Он положил кредитку обратно. Когда же Макар сел за стол завтракать, Яков, будто ничего не подозревая, сказал сыну:
— Макар, ты дай-ка мне Денег, рублишек пять, хлеба надо покупать.
Макар так же спокойно, как и отец, достал деньги из кармана, подал ему.
— Где взял?..
— Где взял там еще много!
— Это отцу-то так говоришь?
— А как надо? — улыбаясь, спросил Макар.
— Отец я тебе или нет? Пою-кормлю тебя?..
— И обязан…
— Это как надо понимать? — сдвинул брови Яков.
— А так! Я ведь не просил тебя, чтобы ты меня на свет рожал.

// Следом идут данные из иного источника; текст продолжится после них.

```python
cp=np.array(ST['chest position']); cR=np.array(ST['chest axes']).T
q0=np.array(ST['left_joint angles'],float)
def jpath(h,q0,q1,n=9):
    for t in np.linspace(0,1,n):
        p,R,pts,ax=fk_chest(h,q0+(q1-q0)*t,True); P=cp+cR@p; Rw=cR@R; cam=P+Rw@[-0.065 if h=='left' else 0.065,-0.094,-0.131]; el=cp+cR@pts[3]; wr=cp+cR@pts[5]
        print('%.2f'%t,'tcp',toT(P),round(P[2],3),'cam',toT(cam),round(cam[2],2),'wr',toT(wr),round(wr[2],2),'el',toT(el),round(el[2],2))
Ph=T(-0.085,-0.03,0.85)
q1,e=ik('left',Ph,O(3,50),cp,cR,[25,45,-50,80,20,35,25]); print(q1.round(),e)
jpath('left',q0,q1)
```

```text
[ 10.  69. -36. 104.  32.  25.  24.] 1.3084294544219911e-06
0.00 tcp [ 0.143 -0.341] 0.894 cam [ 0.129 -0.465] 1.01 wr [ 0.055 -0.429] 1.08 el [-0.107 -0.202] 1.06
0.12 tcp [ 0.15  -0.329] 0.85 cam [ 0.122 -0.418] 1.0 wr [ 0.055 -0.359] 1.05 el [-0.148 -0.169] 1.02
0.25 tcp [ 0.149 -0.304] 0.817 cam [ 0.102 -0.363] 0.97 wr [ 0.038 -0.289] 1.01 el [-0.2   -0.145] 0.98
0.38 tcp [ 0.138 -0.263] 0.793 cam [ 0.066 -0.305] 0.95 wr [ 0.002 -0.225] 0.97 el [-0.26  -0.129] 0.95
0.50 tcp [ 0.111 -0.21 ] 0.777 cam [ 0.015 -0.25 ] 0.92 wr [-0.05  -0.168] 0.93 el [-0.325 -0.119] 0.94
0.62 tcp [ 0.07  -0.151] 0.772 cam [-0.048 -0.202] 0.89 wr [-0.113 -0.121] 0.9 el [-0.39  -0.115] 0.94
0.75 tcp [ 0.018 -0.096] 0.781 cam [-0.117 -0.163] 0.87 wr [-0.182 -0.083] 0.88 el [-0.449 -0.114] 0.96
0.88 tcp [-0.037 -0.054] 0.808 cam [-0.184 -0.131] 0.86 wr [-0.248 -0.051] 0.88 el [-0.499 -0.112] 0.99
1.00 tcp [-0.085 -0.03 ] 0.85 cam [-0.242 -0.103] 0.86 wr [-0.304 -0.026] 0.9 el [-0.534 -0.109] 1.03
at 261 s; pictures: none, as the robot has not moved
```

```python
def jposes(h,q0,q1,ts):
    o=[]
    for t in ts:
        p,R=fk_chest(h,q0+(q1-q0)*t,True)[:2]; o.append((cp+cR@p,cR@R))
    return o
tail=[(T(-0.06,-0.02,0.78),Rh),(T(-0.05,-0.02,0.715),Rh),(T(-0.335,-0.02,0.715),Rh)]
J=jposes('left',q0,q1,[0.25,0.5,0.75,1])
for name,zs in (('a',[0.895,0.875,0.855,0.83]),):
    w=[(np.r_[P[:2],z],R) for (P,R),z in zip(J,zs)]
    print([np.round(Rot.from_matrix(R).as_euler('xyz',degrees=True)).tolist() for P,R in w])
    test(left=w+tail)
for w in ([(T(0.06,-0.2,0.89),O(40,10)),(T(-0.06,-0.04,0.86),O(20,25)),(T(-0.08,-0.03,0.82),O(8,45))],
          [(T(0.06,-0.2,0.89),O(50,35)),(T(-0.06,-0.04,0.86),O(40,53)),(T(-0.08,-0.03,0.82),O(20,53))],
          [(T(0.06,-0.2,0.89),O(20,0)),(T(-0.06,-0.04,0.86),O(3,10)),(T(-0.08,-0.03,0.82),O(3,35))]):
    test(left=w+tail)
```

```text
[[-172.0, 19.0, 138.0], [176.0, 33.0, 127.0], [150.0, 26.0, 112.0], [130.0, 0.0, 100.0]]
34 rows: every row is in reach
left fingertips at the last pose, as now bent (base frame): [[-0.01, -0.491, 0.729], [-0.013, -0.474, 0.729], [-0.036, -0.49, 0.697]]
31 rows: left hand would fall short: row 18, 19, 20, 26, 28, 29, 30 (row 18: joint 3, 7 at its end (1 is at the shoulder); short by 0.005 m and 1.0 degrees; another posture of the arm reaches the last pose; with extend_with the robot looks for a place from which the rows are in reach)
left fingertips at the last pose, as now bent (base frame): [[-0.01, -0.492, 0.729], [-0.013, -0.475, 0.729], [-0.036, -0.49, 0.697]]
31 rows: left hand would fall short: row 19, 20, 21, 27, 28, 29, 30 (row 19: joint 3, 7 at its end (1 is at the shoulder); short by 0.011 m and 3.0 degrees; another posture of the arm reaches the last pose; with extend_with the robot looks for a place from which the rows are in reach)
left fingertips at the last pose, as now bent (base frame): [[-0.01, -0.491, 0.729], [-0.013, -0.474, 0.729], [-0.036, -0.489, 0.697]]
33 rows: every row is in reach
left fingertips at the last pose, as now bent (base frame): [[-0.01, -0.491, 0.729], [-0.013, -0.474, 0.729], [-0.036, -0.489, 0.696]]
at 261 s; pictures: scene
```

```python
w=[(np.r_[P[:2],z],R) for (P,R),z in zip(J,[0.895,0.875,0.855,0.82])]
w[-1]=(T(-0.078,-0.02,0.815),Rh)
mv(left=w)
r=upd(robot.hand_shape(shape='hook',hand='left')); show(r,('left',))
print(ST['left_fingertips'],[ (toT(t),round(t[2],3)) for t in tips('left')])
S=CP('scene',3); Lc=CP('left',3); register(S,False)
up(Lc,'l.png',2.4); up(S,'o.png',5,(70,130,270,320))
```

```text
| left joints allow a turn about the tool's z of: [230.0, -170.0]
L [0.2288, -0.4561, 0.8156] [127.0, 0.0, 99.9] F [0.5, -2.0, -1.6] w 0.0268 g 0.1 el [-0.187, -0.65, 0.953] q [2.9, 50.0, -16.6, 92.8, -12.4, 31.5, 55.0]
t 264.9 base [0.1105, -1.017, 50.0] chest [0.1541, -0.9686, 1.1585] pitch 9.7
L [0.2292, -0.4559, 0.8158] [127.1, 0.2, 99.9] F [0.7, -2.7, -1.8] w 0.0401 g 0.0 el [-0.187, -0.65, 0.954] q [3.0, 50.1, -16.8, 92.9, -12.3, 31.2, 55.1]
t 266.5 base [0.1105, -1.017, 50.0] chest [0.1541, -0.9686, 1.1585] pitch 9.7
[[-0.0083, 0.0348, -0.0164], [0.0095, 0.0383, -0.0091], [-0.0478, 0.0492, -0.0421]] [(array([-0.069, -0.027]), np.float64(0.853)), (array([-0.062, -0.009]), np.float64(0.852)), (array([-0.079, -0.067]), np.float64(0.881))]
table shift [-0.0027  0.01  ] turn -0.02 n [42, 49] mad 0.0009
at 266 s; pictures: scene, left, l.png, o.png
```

Ну, а раз родил — воспитывай!
Такие речи сына покоробили Якова.
— Мы и мыслей таких не держали раньше, кои ты говоришь! Родителей почитали, как бога.
— Ну, залезай на божницу, я буду молиться на тебя.
— Ой!.. Вон как!
Якову захотелось выругать сына, но он сдержался и, свернув пятирублевку, сунул ее в карман.
Вскоре после этого разговора Макара привезли домой пьяного. Лицо его было красное, а глаза пустые, хмельные. Выпятив грудь, подняв брови, он шумно ввалился в избу.
— Тятя!.. Вот я!.. Видишь?..
— Вижу, вижу, — ласково и зловеще сказал Яков. Вытянув шею, он шел, точно подкрадываясь к сыну. — Молодец!.. Как стелька!
— А что?..
— Из каких это видов-то нахлестался? Богата-бога-тина!
— А-а!.. не твое дело!
— Я вот знаю, чье дело. Я вот покажу тебе, чье дело!
Яков звонко ударил сына по щеке.
— Ты еще не отбился от моих рук!.. Я еще эких, как ты, десяток уберу!
Глаза Макара сверкнули. Он, как зверь, зарычал.
— Тятя!.. Ты… ты бьешь меня?!
— Да, бью!.. Отец бьет — уму разуму учит…
— А я тебе скажу, чтобы это было в первые и последние… Слышь?
— Ну, не хропай, молодец!
Макар скрипнул зубами и стукнув кулаком по столу, заплакал.
— Ну, ладно, тятя! Ладно!..
— Ладно, ладно, богата-богатина. Тут нужда заела, а он на-ка тебе, что выдумал.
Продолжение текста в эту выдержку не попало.